But it was only in the sixteenth century, around the time of Copernicus, that people began to see Earth as a planet at all -- akin to the "wanderers" that were seen crossing the night sky against the stable background of stars. Since then, telescopic and probe-based studies of other bodies in the solar system have put our remarkable home into a broader context.

We know that Earth is the largest of the "terrestrial" planets in our solar system -- the four rocky planets close to the Sun.

Earth is tilted on its axis at 23.5 degrees, which creates the seasons. When one hemisphere is tilted toward the Sun, it experiences summer. The hemisphere tilted away experiences winter. Spring and fall occur when a hemisphere is between these two extremes.

Earth is the only planet where the normal temperature range allows water to exist on its surface as a liquid. In fact, oceans cover 70 percent of Earth's surface.

This is an extremely important factor for life as we know it.

Earth's atmosphere is another factor that makes life possible. Consisting of 78 percent nitrogen, 21 percent oxygen, and traces of other gases, it provides protection from most of the Sun's harmful radiation. It also protects us from most of the meteors that head for the planet; they burn up in the atmosphere before they can hit the ground.
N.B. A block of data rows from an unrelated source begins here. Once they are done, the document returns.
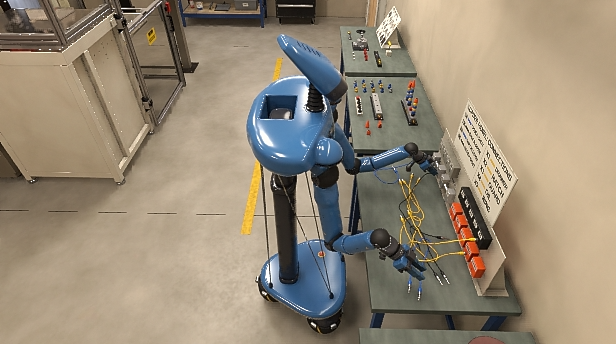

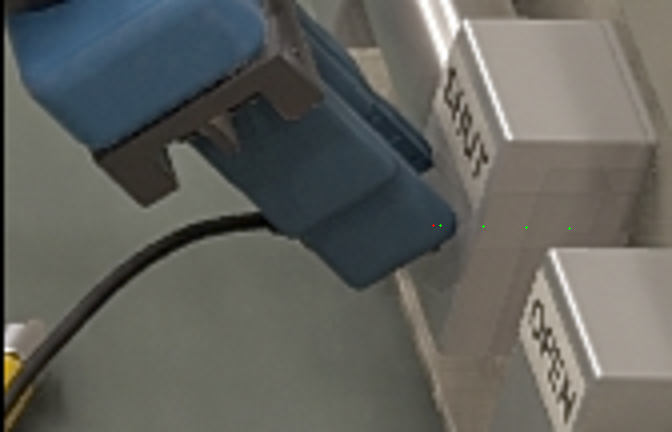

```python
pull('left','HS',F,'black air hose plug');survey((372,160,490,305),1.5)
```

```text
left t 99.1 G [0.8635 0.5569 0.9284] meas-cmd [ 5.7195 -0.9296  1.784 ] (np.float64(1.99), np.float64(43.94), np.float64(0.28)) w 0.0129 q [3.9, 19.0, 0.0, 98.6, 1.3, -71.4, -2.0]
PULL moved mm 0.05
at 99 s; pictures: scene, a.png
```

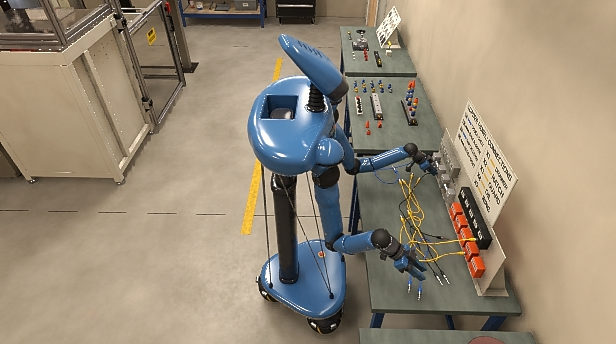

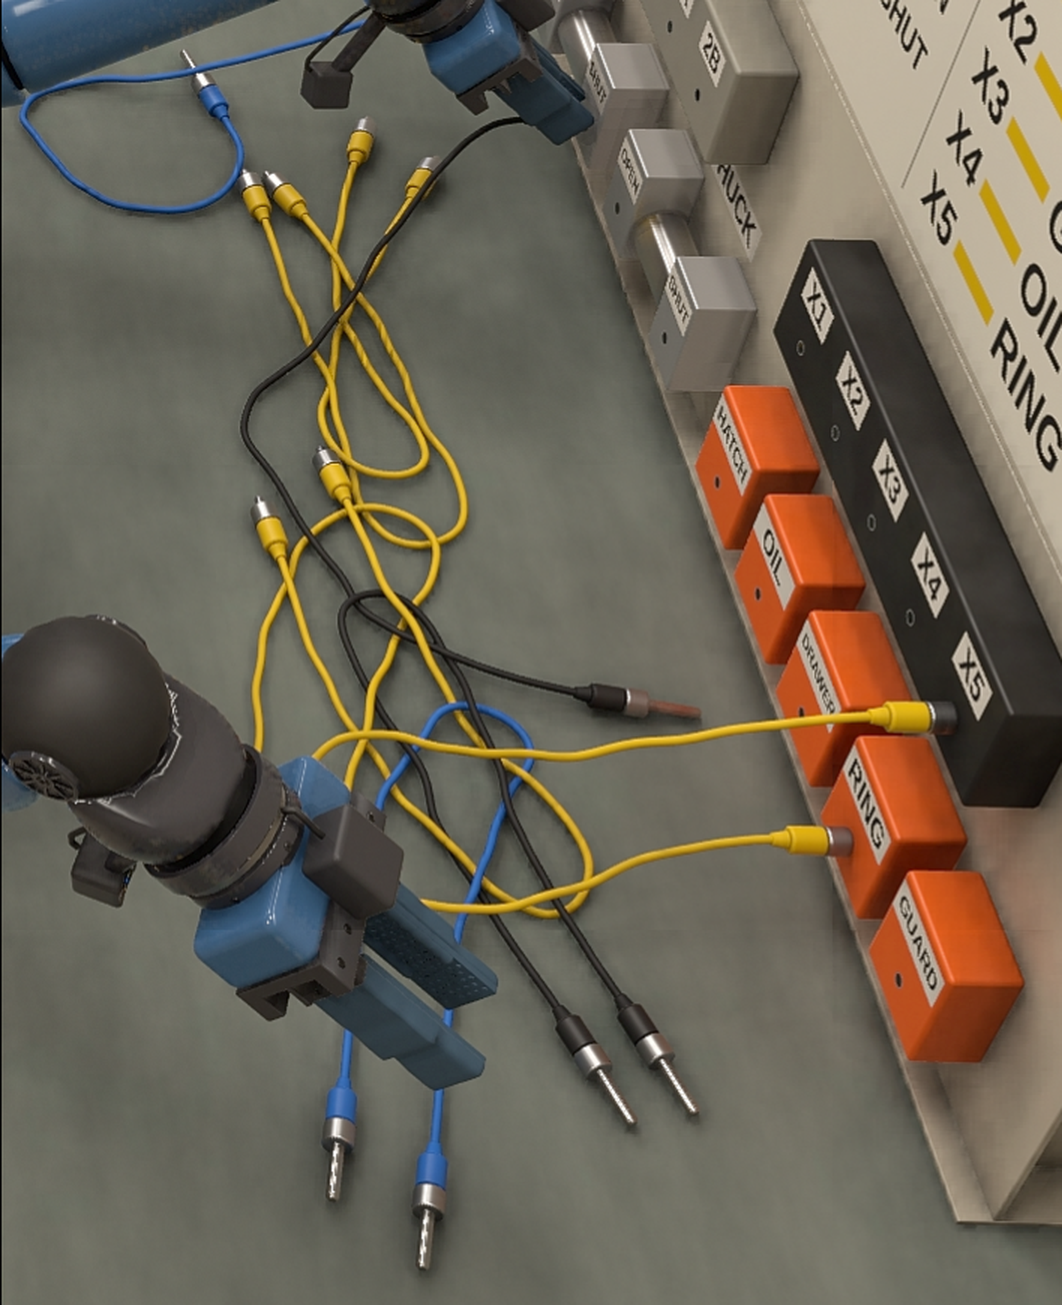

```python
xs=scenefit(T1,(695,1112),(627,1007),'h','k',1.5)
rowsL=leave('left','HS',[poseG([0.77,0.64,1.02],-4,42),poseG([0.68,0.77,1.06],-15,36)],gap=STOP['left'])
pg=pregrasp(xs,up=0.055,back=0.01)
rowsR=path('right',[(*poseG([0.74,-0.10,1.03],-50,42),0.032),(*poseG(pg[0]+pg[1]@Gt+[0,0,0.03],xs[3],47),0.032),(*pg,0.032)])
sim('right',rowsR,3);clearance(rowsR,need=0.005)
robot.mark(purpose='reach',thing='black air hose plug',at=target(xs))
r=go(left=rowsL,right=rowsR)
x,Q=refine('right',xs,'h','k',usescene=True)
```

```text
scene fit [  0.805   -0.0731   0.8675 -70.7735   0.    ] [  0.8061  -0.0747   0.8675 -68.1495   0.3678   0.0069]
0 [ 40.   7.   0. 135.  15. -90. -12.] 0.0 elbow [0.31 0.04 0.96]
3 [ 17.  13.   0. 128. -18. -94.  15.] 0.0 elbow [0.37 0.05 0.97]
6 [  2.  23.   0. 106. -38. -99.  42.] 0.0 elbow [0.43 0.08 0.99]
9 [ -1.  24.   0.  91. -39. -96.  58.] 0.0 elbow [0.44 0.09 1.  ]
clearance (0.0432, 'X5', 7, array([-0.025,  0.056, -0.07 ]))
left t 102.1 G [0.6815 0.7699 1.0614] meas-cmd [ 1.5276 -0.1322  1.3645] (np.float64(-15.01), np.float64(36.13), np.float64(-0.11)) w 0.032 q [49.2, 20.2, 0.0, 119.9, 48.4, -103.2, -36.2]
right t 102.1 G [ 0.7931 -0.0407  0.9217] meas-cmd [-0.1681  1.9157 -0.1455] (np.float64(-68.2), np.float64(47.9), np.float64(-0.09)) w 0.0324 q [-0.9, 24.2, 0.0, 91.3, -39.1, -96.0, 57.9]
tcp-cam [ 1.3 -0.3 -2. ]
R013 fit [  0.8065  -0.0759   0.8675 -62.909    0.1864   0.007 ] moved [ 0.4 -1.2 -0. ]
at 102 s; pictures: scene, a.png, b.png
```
The solid portions of Earth form three layers. The top layer is the crust, and is made of silicates -- rocks like quartz, feldspar, and others. The mantle lies beneath the crust, and contains most of Earth's mass. The mantle is made primarily of silicon, magnesium, and oxygen. The mantle wraps around a two-layered core: a partially molten outer layer of iron and nickel and an inner layer of solid iron. As Earth rotates, these layers spin at different rates, which generates our planet's magnetic field.

Earth's seven continents sit on large tectonic plates that float atop the mantle. Eons ago, the continents were joined together into a single land mass scientists have coined Pangaea. Starting about 200 million years ago, the plates began to drift apart, causing the continents to separate. They are still moving today, albeit extremely slowly. Earthquakes occur where tectonic plates run into each other and one plate is forced to slide underneath another.

Earth's Moon

Earth's partner in its yearly trek around the Sun, the Moon, is geologically dead. Dried lava fields called "maria" -- Latin for seas -- cover its surface, along with impact craters. The maria formed about four billion years ago, when giant asteroids punched holes in the Moon's crust, allowing molten rock to bubble to the surface, where it cooled and hardened.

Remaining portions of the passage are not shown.